Saturday, July 30, 2016

The Vault

 My summer job in 1974 was working at Bankers Trust in Columbia.  I had worked there during the summer of 1972 in the parking lot, but I got upgraded to an inside job in the vault, which was located in the basement of the bank..  My official title was "Assistant Vault Comptroller", but that just meant that I had to watch the vault when the Comptroller was away.  My duties were pretty mundane.  I rolled the coins with a machine that kept breaking down.  Twice a day, we had to balance the vault with the money inside.  Also, I had to open the vault for those folks needing to look at their safety deposit boxes, or those from the Trust Department needing to look at some stock certificates.  I also had to take money up to the tellers, or remove money from their drawers, if it got too much.  My last duty was to change the film in the cameras that watched the bank lobby.
 One thing about the vault was that there was no AC, and it got stuffy down there, so I took advantage of any opportunity to go upstairs and get some fresh air.  Another thing about the vault was that there was a lot of down time, so I read books and listened to a cassette player they allowed me to bring.  I was able to keep any weird coins I found like foreign money, as long as I replaced them with good coins.

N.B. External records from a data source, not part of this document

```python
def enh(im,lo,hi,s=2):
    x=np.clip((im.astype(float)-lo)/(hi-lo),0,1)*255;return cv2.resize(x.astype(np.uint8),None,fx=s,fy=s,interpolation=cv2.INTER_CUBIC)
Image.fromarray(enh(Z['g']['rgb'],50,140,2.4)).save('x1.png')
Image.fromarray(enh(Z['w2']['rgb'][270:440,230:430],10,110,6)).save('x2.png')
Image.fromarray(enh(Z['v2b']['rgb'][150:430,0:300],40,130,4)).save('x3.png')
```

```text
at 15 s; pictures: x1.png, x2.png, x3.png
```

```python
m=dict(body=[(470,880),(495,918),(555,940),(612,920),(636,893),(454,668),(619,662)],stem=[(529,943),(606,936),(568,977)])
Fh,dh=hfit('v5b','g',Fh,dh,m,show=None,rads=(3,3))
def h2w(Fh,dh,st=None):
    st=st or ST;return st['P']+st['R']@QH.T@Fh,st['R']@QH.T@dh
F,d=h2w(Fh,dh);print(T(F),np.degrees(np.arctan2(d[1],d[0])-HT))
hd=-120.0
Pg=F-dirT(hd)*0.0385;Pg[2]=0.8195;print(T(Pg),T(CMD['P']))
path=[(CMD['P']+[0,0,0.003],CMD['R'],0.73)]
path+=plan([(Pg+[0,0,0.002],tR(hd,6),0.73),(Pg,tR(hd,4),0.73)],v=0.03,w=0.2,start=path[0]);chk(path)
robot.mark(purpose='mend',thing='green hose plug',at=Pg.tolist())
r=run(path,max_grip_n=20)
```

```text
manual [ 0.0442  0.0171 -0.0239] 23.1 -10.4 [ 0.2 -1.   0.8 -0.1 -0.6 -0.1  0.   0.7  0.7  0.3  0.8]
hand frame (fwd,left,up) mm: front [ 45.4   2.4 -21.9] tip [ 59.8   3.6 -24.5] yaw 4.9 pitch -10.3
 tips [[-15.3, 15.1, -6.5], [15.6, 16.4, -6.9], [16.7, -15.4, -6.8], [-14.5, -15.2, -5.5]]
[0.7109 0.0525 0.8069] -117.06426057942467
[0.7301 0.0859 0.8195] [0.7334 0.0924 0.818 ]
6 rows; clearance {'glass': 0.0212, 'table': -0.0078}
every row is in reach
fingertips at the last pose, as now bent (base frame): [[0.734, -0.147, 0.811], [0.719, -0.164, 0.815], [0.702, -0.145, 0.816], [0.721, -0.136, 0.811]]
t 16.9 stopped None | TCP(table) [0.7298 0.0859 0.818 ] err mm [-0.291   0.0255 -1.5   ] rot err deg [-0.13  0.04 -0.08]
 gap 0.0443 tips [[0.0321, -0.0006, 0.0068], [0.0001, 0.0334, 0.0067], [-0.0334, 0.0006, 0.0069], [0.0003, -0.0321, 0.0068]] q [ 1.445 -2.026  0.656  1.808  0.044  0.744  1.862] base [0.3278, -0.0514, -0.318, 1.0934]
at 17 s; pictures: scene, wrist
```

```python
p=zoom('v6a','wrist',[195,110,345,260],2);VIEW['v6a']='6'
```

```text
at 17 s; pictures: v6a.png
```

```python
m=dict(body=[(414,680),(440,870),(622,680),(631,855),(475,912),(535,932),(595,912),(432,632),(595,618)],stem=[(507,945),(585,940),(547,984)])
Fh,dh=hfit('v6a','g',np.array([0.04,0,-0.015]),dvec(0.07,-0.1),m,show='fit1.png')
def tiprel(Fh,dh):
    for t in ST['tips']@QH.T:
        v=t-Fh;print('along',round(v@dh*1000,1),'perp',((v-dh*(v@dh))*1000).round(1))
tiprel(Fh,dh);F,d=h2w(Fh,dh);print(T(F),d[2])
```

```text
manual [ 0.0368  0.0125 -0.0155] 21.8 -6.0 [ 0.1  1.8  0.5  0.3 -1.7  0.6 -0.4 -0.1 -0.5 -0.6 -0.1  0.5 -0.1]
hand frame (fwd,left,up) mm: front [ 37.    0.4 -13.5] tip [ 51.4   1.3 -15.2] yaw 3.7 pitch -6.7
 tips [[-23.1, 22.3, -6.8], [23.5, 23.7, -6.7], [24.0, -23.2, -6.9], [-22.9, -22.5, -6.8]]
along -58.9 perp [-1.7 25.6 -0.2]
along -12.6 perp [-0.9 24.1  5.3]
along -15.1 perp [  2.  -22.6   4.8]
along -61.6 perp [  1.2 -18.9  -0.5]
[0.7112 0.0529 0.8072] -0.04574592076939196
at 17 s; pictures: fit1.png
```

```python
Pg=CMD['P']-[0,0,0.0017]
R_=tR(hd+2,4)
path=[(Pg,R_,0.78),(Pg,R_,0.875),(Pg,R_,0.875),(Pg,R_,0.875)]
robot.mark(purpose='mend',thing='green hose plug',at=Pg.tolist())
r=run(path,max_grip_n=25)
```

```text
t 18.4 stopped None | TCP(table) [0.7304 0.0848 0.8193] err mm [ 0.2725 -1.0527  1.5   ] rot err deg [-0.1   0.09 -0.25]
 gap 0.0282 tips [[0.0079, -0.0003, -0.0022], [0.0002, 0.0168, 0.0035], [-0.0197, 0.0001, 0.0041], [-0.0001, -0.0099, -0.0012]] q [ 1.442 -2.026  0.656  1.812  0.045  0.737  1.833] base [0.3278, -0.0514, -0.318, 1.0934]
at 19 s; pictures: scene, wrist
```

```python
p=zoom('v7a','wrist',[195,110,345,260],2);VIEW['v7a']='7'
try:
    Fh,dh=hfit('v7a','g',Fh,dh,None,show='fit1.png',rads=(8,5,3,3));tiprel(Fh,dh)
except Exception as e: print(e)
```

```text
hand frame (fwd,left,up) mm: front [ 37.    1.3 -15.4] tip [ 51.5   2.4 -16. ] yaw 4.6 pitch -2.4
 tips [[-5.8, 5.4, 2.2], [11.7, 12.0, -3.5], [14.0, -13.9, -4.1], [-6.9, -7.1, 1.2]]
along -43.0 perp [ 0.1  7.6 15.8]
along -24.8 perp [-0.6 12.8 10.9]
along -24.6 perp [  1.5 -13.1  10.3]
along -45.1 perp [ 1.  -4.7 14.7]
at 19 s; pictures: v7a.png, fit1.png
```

 A cool thing about the work was that I got two hours off for lunch, because the bank was closed between 1 and 3.  There was a movie theatre nearby, and I would go to see the movies during lunch.  Most of the time, I would get in during the middle of the picture, so I would have to wait until the next showing to see the beginning of the movie to figure out what was going on. 
 I spent the first two weeks there trying to figure out how to rob the bank and get away with it.  Since the vault was audited twice a day, that meant that it would have to be done quickly.  I figured that 10 men with shotguns could do it, but then they would have to rush to the airport and get a flight out of the country.  Since Columbia didn't have any international flights, that would make it more difficult.  I gave up on that idea.
 Another job I had was to carry large checks from one bank to another.  The checks couldn't be cashed by just anybody, as most of them were State checks, but I often times would walk down the street with millions of dollars in my pocket, and no one knew.  I also became insensitive to money.  I once was walking down the street, when I saw $10 on the sidewalk.  I walked over it.  A guy next to me picked it up and asked why I didn't.  I told him that it wasn't my money.  That philosophy worked well later for me, when I worked in retail.
 As one of my jobs was changing the film, I had to do it in the dark in a closet.  This was before videotape, so the film was 8mm film, which could not be exposed to light.  I had a hard time doing this, so I would crack the door just a little to see.  By doing this, I exposed the film and ruined it.  I'm glad we weren't robbed during my tenure there, because the film would not have been much use.
 Toward the end of the summer, we were moving our bank two blocks away to a larger building.  One of my duties was to prepare the files to move.  Wells Fargo came to take the files and stock certificates to the bank, and I was responsible for seeing they got to the truck.  It was only a few feet from the front door of the bank to the truck, but I had to make sure they got out okay.  Another joy I had was to haul a safe to the new bank.  The safe was only about 4 ft. tall, but it was made of steel and iron.  They gave me a hand truck to do this job.  When I got to the corner, I had to take a running start to be able to cross the street, and pray cars would stop.  Thankfully, they did.  It was very heavy.
 The offices were cleared out.  One man and I were charged with going through all of the offices and make sure everything had been taken.  We got to an office that had a phone still hooked up, so I decided to try a prank.  I had the phone number to The White House in Washington, and I called.  I told them that I was with Strom Thurmond's office in Columbia and wanted to get an appointment with the President (Ford).  I was transferred to several secretaries, until I got the Congressional Appointments secretary.  She asked me why Thurmond wanted an appointment with Ford, since the two of them were traveling that day together to Chicago.  I made up an excuse that the Columbia office can't coordinate Thurmond's schedule with his Washington office.  I didn't know that they were tracing the call.  I got scared and hung up.  A few mins. later, my co-worker came into the room I had been in, and the phone rang.  He picked it up and said, "This ain't Strom Thurmond's office.  This is a bank."  I was afraid I was going to get arrested, but I was thankful that was my last day working for the bank.  I never talked to the Secret Service about that.  I hope the statute of limitations has run out on prank calls to The White House.